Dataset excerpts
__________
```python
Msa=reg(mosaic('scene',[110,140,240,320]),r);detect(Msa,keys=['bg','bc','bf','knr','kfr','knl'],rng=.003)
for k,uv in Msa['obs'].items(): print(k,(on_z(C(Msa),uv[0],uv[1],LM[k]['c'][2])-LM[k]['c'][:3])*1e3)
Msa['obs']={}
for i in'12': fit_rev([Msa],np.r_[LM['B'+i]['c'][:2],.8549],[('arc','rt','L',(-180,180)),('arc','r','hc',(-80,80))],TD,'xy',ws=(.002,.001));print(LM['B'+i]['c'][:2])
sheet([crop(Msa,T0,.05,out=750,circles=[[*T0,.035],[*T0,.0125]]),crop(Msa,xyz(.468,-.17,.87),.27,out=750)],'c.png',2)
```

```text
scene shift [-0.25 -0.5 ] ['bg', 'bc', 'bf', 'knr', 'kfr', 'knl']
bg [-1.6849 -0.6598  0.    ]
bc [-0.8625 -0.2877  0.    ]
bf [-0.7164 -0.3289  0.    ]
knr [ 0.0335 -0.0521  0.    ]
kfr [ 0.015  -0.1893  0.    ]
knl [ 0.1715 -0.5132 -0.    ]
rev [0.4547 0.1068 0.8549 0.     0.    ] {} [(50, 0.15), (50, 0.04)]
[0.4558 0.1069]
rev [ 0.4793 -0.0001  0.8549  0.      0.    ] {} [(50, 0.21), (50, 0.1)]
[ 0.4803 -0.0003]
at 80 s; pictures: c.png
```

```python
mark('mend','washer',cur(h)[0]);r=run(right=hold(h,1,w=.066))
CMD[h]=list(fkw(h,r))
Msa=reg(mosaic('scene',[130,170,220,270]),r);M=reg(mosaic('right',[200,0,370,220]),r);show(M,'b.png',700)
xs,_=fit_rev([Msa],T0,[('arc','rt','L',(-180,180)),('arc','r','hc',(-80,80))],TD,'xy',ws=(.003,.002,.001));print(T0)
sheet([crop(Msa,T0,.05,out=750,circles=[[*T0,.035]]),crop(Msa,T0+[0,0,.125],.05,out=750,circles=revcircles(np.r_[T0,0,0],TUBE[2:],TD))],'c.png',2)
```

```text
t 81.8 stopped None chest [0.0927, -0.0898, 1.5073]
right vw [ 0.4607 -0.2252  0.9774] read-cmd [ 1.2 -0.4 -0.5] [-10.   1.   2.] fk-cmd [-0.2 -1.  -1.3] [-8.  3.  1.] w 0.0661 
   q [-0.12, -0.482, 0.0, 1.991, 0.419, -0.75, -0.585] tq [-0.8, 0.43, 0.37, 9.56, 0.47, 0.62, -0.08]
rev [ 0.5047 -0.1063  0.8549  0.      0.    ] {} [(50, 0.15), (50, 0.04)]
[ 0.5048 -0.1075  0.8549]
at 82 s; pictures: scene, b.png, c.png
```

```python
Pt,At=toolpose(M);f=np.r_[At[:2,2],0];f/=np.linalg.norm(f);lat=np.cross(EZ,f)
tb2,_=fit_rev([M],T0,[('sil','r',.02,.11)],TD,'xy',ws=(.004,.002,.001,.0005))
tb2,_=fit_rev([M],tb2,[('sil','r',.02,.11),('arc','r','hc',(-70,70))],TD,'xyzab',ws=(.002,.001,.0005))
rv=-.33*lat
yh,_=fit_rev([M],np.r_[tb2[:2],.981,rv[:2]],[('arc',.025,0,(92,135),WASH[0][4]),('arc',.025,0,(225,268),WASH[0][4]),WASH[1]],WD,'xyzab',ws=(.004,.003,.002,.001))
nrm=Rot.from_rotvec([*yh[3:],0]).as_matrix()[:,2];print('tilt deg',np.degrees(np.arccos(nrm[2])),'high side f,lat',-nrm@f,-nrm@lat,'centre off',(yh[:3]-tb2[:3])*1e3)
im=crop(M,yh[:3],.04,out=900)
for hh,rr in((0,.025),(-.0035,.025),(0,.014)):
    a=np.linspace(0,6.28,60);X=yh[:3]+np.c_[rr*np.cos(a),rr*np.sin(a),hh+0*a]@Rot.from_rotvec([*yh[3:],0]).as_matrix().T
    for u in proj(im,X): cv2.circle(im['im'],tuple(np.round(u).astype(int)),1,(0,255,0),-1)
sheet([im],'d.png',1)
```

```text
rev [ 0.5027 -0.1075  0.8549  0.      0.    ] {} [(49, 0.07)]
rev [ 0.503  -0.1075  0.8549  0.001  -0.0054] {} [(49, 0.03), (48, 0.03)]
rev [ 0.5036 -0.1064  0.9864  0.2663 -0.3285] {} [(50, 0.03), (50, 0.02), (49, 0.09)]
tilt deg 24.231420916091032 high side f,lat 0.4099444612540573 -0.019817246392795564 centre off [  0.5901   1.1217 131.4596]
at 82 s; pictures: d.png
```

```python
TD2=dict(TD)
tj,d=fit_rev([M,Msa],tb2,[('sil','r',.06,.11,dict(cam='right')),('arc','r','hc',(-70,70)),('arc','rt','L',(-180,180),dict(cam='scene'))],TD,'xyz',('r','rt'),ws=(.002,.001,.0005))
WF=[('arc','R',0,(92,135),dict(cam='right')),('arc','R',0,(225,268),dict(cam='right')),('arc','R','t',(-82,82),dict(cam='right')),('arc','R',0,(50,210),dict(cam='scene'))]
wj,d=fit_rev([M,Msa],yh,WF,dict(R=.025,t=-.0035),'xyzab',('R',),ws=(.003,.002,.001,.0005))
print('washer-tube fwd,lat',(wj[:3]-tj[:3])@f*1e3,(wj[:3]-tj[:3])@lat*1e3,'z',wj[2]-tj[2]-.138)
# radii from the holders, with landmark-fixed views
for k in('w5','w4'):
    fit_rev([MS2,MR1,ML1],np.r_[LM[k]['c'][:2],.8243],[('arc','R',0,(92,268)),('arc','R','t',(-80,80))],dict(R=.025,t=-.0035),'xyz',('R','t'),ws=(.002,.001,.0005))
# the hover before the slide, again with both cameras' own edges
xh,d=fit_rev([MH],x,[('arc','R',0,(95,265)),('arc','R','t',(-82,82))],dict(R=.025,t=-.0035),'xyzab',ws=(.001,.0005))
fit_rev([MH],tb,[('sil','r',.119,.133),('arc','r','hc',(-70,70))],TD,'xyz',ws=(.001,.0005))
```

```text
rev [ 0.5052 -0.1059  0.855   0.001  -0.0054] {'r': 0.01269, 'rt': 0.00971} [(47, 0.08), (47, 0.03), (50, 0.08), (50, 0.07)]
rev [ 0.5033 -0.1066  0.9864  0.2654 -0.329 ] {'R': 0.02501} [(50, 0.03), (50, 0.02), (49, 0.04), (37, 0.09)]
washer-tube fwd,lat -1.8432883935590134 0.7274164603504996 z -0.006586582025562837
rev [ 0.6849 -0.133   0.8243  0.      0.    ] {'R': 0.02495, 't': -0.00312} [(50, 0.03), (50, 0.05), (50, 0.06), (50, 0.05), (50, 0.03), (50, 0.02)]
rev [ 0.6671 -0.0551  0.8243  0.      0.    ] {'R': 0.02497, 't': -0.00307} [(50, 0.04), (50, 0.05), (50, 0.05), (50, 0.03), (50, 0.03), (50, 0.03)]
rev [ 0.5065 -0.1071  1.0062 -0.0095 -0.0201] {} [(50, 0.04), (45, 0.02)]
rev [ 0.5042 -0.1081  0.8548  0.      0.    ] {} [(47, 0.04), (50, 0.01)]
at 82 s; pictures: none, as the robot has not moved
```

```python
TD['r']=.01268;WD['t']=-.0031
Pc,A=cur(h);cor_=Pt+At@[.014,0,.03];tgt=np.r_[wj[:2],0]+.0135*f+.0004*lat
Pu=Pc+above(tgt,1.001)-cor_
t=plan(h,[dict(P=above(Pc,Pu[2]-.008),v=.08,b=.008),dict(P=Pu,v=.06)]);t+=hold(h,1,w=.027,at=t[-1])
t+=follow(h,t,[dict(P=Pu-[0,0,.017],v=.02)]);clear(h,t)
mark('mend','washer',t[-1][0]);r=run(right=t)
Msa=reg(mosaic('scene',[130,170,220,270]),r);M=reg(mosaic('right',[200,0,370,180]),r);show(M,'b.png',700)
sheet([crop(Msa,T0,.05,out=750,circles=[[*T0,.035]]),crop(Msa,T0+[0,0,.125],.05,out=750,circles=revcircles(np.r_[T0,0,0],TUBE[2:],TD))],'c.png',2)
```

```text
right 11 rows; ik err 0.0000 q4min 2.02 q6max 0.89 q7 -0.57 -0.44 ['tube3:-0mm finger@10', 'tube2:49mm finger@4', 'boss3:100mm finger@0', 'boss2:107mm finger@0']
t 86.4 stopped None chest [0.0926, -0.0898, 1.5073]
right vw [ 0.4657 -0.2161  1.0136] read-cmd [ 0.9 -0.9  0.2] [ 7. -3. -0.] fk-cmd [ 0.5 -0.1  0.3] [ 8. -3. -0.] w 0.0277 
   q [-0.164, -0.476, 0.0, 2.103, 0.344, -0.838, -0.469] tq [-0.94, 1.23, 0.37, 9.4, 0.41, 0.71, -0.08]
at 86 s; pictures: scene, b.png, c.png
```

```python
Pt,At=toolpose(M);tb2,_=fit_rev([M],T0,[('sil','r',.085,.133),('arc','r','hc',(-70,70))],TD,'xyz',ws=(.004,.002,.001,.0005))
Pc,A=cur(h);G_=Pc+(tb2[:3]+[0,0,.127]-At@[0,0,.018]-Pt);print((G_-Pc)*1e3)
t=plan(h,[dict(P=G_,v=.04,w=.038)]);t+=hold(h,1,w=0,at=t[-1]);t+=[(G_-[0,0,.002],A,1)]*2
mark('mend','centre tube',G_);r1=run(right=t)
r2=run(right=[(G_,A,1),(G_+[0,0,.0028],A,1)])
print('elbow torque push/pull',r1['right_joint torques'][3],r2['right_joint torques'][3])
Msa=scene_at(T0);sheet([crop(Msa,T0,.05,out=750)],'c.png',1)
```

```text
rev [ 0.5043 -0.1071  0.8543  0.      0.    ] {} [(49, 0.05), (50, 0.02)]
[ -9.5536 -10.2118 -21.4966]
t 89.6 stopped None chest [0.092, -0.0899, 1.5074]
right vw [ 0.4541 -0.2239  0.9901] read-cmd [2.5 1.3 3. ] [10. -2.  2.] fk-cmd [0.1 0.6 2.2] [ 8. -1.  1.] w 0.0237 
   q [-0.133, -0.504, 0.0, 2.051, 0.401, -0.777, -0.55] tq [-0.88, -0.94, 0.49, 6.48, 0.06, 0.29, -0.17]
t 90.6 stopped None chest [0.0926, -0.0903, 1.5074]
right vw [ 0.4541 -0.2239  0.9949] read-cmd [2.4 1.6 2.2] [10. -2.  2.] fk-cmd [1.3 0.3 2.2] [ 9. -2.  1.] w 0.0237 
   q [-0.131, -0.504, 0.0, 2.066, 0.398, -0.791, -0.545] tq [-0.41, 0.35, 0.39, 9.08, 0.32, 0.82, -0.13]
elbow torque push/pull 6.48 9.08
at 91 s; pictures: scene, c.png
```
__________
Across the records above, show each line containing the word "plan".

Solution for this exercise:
t=plan(h,[dict(P=above(Pc,Pu[2]-.008),v=.08,b=.008),dict(P=Pu,v=.06)]);t+=hold(h,1,w=.027,at=t[-1])
t=plan(h,[dict(P=G_,v=.04,w=.038)]);t+=hold(h,1,w=0,at=t[-1]);t+=[(G_-[0,0,.002],A,1)]*2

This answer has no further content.